Overview

Hazards inherent to complex interconnected systems can lead to disasters of epic proportions with untold environmental, economic and social consequences. The identification, quantification, prediction, control, and mitigation of risk factors is thus essential to ensure individual protection and system integrity while promoting sustainable development.

This thematic program seeks to promote the study and use of stochastic models and statistical inference techniques that are relevant for an enhanced understanding of the interplay between risk factors and their potentially catastrophic effects on dynamic systems. Dependence models, extreme-value theory and time series analysis form the methodological backbone of quantitative risk management. Many important current issues will be considered, including the development of models for extreme events and large collections of variables, risk aggregation and model validation through expert use, the assessment and control of systemic risk, and risk propagation in epidemiology, finance, power networks, computer systems, etc.

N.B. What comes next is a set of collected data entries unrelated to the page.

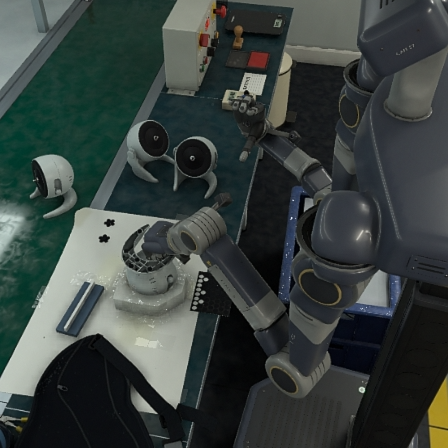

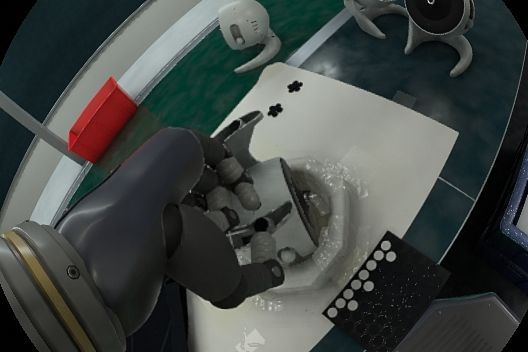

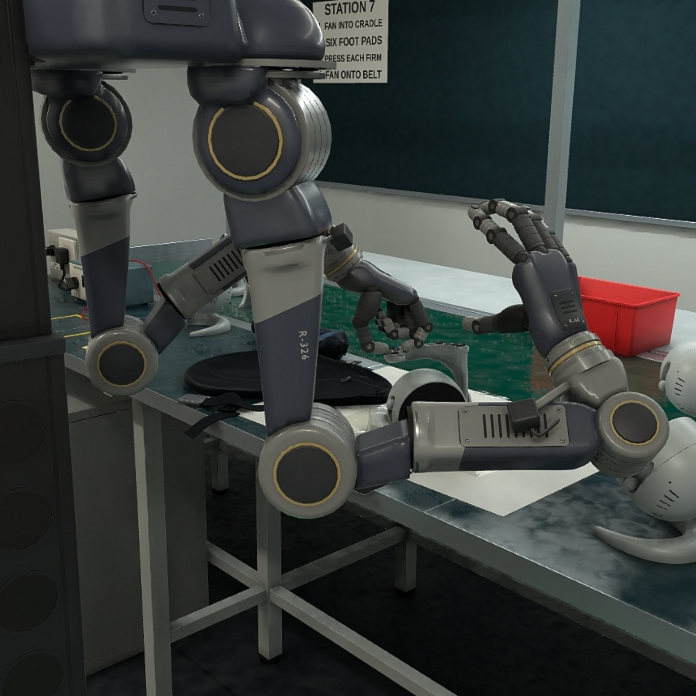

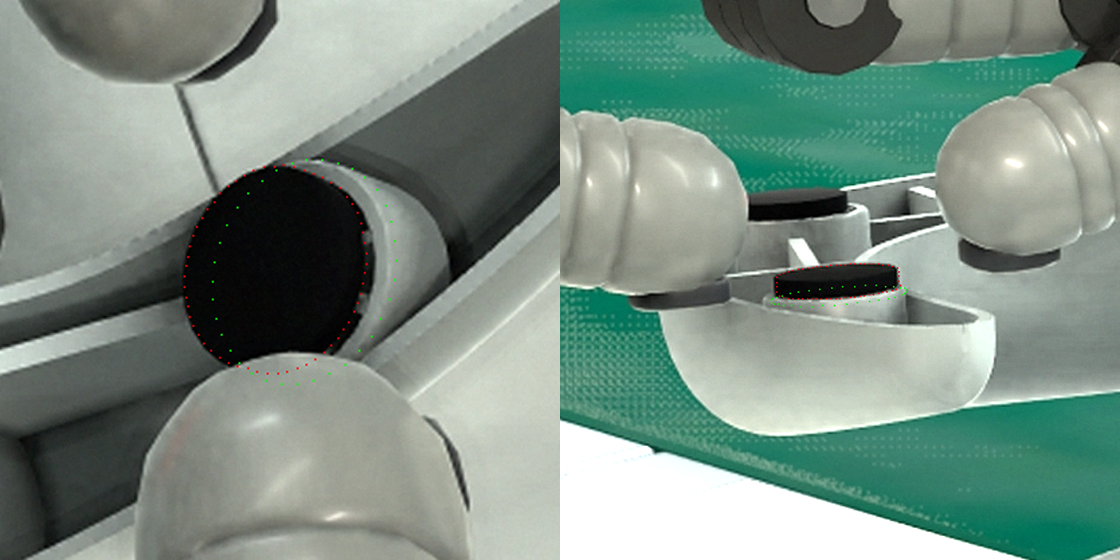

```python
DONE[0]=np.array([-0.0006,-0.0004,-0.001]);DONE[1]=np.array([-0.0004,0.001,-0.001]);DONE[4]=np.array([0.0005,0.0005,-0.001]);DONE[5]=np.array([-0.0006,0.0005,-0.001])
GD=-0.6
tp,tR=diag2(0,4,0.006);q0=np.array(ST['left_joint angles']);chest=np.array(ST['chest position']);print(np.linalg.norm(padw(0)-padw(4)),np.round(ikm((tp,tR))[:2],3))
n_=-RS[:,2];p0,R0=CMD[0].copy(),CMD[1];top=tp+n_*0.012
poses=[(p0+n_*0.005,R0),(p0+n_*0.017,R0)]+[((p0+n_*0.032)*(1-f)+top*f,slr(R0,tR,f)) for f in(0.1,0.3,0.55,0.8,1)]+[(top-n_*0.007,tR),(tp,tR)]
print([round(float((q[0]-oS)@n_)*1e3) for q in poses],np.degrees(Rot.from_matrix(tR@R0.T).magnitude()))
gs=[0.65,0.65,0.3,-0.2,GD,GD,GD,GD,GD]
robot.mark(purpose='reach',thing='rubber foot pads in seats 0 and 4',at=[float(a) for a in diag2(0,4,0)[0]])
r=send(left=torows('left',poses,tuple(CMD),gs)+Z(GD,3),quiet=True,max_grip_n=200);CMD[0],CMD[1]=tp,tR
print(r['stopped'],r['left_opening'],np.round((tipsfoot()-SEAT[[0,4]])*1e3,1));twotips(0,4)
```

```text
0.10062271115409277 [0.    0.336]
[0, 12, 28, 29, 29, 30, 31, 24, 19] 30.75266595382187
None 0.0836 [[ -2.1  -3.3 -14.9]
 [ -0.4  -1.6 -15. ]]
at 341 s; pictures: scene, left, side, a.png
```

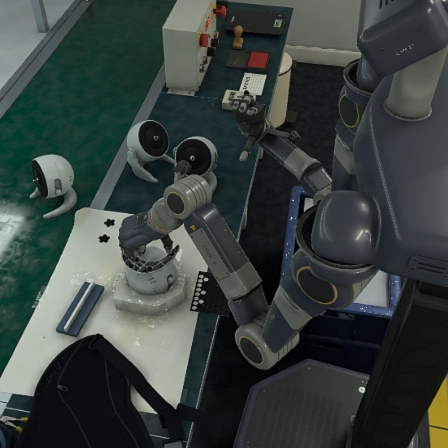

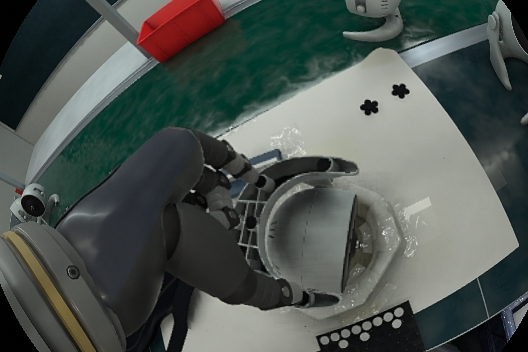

The workshops are designed to foster interactions among probabilists, statisticians, econometricians, regulators, and risk modelers in finance, insurance, hydrology, as well as in the health, climate, and environmental sciences. They will bring together researchers and practitioners from these various areas and will present an excellent opportunity to take stock of recent developments, identify new challenges and initiate fruitful collaborations.

A week-long school based on the bestseller “Quantitative Risk Management: Concepts, Techniques and Tools” by McNeil, Frey and Embrechts (Princeton University Press, 2015) will precede the workshops and provide young investigators and professionals alike with a hands-on introduction to this rapidly growing field.